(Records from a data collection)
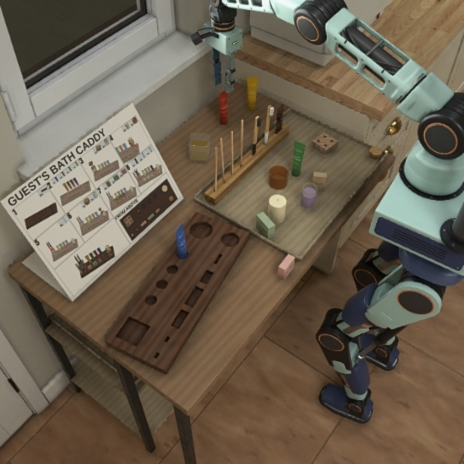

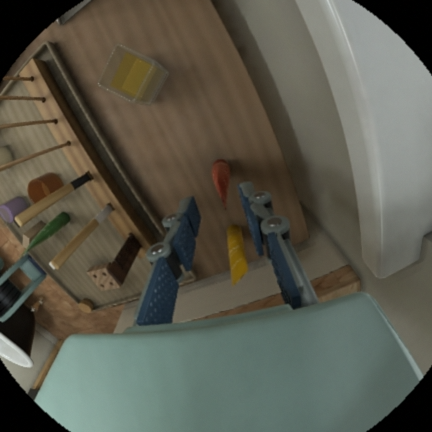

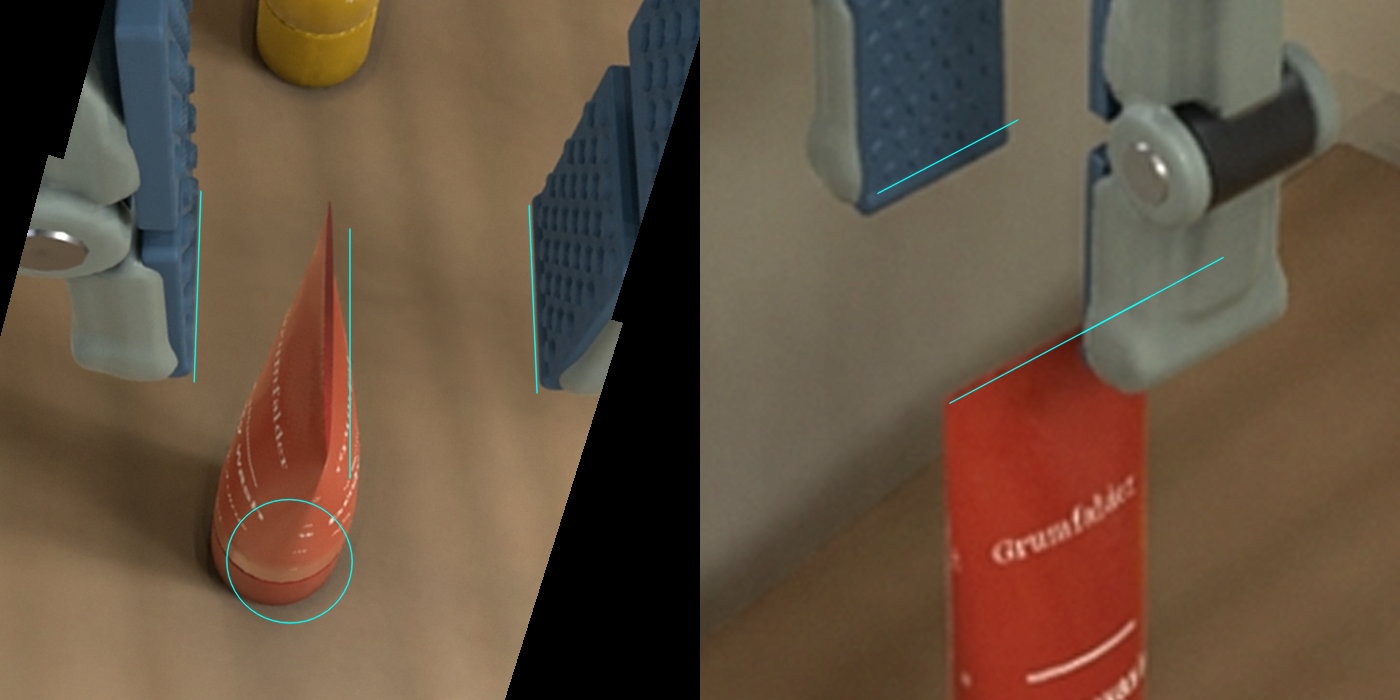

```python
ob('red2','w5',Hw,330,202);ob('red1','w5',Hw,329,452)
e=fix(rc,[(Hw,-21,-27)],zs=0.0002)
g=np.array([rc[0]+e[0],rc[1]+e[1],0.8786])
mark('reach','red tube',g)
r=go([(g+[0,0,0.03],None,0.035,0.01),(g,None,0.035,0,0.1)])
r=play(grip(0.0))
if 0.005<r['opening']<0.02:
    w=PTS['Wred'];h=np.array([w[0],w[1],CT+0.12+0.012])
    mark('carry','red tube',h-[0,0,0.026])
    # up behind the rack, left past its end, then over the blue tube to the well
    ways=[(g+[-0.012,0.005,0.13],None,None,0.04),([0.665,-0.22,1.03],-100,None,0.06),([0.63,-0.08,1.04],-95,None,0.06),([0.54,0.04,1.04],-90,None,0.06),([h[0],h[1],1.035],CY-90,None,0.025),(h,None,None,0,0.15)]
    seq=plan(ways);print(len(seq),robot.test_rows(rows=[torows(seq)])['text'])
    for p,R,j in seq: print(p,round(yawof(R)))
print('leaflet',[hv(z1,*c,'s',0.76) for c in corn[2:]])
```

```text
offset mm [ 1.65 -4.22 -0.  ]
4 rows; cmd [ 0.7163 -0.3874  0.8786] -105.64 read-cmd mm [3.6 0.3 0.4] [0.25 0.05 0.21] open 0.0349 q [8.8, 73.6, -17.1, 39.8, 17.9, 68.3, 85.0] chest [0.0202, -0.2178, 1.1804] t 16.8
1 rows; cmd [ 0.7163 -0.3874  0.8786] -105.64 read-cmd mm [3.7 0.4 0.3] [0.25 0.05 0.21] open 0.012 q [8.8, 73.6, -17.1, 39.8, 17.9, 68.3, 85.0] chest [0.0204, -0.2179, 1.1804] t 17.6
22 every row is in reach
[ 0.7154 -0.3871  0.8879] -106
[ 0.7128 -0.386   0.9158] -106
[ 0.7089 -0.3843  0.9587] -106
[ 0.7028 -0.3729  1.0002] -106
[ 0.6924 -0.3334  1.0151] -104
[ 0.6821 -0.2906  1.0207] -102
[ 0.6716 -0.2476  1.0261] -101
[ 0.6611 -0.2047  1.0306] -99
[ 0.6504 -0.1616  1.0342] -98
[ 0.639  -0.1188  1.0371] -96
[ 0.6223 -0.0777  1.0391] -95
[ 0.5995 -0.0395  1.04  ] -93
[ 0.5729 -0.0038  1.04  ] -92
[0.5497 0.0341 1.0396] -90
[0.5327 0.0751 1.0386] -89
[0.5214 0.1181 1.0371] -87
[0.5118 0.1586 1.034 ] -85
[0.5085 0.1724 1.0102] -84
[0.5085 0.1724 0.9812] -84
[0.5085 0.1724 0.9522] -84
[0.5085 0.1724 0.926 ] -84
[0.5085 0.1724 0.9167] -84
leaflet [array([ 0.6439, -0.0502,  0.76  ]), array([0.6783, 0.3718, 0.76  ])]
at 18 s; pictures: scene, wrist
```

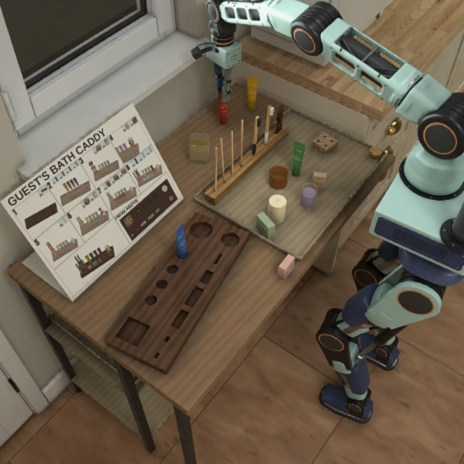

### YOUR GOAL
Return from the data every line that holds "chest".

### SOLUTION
4 rows; cmd [ 0.7163 -0.3874  0.8786] -105.64 read-cmd mm [3.6 0.3 0.4] [0.25 0.05 0.21] open 0.0349 q [8.8, 73.6, -17.1, 39.8, 17.9, 68.3, 85.0] chest [0.0202, -0.2178, 1.1804] t 16.8
1 rows; cmd [ 0.7163 -0.3874  0.8786] -105.64 read-cmd mm [3.7 0.4 0.3] [0.25 0.05 0.21] open 0.012 q [8.8, 73.6, -17.1, 39.8, 17.9, 68.3, 85.0] chest [0.0204, -0.2179, 1.1804] t 17.6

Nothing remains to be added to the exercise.